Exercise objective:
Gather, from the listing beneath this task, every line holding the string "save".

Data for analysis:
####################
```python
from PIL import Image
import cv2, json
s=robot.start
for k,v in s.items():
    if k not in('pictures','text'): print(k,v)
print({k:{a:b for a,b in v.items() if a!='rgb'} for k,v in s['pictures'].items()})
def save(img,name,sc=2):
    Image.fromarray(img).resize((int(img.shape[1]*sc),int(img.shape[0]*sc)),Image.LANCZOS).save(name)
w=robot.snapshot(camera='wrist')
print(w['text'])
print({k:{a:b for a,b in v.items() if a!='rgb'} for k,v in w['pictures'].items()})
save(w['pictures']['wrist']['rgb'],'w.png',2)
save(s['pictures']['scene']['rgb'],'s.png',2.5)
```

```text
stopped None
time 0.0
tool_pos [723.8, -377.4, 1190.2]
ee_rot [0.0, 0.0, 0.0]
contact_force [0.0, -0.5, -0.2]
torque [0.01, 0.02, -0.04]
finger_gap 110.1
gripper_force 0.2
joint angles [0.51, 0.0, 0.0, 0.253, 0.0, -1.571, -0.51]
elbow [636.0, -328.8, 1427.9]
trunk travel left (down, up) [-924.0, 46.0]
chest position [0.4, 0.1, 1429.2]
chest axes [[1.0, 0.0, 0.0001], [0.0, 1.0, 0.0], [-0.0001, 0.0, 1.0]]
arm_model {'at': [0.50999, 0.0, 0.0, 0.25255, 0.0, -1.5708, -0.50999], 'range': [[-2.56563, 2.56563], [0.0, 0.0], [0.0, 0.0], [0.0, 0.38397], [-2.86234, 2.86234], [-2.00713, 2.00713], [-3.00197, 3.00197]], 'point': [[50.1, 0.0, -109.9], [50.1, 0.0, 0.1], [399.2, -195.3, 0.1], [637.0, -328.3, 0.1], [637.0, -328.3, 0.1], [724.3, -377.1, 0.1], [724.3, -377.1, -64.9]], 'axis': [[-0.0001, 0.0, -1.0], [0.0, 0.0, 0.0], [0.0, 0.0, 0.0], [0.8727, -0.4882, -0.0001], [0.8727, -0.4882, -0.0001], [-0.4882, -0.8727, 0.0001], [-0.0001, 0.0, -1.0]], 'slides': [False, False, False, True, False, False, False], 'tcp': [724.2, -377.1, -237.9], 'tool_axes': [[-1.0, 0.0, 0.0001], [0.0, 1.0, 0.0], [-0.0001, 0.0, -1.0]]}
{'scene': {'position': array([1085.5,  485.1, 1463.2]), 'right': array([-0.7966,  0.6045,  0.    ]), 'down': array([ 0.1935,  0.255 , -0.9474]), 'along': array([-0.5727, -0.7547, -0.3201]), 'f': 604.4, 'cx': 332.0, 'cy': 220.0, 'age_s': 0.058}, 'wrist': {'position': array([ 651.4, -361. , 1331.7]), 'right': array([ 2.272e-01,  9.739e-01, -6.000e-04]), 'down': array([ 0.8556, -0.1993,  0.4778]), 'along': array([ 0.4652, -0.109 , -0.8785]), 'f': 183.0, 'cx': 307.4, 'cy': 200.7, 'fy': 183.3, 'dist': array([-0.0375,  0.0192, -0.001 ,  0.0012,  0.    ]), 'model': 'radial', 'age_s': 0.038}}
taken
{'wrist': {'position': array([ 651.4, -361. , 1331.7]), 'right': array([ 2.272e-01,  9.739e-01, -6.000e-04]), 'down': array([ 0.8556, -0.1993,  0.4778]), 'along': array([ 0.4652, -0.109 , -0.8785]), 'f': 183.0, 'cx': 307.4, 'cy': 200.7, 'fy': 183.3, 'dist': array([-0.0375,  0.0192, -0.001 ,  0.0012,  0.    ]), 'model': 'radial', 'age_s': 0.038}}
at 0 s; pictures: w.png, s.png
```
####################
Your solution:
def save(img,name,sc=2):
    Image.fromarray(img).resize((int(img.shape[1]*sc),int(img.shape[0]*sc)),Image.LANCZOS).save(name)
save(w['pictures']['wrist']['rgb'],'w.png',2)
save(s['pictures']['scene']['rgb'],'s.png',2.5)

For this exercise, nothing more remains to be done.